ANTHEM
Meleagris galopavo
Through the backyard of a shuttered home
the birds have come, an almost emblem
of the young Republic, more respectable
Ben Franklin believed than the bald eagle
that was like, he said, a man who lived
by sharping and robbing, a rank coward,
driven from the districts by little more
than sparrows; perched up in dead trees or,
too lazy to fish for himself, off to pursue
the self-won catch of the diligent osprey,
snatching it from hatchlings in their nest—
“Is this not the perfect token of injustice?”
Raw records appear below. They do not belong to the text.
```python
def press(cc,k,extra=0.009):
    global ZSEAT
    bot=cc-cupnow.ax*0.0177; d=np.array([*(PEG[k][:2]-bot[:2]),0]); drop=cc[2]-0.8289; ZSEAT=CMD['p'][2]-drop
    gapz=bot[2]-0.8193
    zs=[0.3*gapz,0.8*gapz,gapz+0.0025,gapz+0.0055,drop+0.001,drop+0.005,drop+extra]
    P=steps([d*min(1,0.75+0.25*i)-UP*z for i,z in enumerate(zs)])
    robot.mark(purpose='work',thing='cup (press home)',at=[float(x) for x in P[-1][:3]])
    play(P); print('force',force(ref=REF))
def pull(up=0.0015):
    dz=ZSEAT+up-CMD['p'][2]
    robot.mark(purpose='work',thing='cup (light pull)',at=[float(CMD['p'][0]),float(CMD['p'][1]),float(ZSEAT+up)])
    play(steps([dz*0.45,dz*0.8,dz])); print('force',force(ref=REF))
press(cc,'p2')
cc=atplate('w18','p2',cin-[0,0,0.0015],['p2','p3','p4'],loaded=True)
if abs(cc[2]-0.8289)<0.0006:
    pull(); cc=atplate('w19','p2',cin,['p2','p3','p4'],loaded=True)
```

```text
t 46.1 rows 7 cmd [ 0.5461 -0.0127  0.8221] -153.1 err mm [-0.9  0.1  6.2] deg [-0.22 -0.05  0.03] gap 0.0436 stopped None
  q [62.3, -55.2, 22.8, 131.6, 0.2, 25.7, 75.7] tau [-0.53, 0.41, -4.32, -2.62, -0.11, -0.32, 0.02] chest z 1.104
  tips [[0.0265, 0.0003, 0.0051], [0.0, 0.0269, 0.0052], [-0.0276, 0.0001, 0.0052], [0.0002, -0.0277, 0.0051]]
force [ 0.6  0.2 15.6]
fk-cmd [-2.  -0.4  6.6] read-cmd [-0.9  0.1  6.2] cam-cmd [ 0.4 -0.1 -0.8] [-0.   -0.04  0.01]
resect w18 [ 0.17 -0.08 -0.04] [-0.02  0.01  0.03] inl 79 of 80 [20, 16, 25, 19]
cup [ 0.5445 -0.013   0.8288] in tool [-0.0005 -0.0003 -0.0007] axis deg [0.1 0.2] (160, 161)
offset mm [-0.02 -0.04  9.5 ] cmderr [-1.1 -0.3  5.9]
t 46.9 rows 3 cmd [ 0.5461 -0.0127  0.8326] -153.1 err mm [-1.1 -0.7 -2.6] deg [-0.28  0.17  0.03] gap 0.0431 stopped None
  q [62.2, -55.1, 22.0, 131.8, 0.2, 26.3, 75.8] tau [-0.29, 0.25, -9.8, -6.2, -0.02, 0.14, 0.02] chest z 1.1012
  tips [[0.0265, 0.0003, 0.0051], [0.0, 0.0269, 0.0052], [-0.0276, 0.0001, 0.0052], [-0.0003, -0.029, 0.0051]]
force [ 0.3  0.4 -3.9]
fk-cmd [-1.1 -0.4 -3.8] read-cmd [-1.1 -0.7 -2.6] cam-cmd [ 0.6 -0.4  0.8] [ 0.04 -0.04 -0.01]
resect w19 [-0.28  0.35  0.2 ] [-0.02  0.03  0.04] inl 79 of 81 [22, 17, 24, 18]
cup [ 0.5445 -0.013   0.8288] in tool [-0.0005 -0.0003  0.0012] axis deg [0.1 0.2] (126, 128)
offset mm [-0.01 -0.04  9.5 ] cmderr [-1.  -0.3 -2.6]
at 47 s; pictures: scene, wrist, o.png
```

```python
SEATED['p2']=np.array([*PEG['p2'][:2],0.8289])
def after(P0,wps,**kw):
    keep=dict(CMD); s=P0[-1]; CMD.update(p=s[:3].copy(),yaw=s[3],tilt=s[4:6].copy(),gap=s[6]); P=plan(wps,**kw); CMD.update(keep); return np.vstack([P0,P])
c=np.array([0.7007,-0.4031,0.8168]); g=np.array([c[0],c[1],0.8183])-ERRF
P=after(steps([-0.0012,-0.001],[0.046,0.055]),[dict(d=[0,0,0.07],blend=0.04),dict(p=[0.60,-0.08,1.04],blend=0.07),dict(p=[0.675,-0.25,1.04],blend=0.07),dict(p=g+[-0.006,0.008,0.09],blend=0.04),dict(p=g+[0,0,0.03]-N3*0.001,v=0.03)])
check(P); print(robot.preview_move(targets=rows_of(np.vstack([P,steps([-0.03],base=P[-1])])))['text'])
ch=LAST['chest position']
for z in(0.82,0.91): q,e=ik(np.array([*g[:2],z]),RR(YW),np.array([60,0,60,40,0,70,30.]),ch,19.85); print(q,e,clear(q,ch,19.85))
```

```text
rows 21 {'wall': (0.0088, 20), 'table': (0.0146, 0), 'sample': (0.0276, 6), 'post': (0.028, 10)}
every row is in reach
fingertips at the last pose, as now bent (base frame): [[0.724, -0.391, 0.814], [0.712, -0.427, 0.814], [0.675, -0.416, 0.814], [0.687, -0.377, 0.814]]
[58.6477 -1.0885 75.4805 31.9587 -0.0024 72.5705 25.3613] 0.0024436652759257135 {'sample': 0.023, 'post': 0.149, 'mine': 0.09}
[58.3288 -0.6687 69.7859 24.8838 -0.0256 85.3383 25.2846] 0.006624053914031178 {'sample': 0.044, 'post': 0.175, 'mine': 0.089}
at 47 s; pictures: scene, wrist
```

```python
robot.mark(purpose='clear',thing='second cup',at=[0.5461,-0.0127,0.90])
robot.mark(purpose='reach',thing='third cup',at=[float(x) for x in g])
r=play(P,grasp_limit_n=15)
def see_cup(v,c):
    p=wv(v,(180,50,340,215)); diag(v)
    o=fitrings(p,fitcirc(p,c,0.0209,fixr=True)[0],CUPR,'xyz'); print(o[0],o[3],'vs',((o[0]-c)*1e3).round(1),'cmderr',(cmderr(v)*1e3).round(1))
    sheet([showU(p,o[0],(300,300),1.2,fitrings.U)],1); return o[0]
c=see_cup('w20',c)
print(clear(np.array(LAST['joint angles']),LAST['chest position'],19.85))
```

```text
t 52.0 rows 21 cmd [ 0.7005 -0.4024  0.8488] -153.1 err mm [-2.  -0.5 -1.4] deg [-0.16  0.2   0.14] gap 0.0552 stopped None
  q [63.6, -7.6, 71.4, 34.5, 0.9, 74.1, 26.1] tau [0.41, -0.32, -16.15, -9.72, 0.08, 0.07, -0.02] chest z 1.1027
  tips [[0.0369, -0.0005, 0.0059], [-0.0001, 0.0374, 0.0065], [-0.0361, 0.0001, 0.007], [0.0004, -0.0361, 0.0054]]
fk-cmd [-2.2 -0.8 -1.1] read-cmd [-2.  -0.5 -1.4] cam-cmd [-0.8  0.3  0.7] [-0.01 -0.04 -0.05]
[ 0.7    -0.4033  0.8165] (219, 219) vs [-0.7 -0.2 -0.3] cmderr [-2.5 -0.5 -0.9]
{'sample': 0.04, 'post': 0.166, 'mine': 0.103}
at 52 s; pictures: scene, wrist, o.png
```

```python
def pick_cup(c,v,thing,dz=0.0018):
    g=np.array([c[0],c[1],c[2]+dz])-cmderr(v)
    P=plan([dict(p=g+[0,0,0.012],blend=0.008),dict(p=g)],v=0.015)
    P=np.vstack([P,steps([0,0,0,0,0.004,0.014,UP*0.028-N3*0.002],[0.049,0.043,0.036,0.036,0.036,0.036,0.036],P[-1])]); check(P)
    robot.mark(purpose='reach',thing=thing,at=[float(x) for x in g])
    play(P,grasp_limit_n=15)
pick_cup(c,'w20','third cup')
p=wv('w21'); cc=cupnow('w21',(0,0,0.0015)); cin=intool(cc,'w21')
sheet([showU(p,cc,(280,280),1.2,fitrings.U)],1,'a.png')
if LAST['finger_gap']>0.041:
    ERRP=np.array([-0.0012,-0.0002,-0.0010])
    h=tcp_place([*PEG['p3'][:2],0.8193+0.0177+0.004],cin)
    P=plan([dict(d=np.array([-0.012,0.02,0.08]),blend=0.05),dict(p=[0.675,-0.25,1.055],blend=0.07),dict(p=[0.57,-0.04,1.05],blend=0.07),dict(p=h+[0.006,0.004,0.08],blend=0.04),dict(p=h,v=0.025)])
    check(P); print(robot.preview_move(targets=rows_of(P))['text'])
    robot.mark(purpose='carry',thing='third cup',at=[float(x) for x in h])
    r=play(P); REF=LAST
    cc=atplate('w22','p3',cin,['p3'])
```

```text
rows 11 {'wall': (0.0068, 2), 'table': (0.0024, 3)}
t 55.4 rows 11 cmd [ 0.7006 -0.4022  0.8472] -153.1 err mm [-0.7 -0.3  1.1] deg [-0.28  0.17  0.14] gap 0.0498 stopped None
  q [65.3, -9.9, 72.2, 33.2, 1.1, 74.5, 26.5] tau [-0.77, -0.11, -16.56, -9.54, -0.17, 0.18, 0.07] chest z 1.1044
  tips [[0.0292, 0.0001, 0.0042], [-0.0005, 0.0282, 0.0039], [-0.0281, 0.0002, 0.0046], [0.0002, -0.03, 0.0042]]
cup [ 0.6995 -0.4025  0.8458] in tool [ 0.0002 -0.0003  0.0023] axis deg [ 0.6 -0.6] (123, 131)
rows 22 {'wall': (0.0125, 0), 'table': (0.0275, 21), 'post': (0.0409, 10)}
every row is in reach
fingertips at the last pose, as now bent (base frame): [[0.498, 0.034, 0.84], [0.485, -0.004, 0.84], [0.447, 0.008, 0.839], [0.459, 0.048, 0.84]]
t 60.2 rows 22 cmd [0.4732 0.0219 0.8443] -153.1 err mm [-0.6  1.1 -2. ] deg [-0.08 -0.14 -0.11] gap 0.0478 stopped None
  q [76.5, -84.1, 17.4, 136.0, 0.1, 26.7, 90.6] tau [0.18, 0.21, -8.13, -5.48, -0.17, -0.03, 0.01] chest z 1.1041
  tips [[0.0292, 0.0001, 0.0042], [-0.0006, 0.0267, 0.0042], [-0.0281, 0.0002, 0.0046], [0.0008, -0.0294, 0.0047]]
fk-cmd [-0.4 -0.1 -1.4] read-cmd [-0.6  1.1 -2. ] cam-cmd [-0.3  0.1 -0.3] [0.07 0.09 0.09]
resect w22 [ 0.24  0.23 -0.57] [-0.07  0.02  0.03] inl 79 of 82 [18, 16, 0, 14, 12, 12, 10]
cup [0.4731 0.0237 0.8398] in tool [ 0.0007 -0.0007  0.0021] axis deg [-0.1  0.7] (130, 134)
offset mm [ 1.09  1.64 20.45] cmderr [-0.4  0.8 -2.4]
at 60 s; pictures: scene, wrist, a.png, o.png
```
Not like these, the hen with its fledglings
scanning the remnant grass to scavenge
nuts and seeds, heads lifted, is it proudly,
as they catch you watching them, wary
with their onyx eyes, but nonchalant,
legs in the attitude of a ballet dancer’s
to take the slightest step? Just weeks ago,
one might have seen behind a window
children’s faces in a room given over,
eyes wide to the roving interlopers,
their coppery feathers garnet-dusted
in sunlight, the belated saurian heads
daubed with a pink and blue impasto,
as if Pollock’d spattered dollops for show,
or they’d just frittered onto the canvas
unknowing. Unlike holiday carcasses,
the big, snooded toms are brighter still:
paint-splashed totem faces. The flush wattles
hang like blurry fritillaries below the beak,
and should you seem a threat they’ll strike—
a bird of Courage, Mr. Franklin believed,
who wouldn’t fear to seize, being native
to this continent, some British grenadier
who’d flagrantly transgress the farm yard.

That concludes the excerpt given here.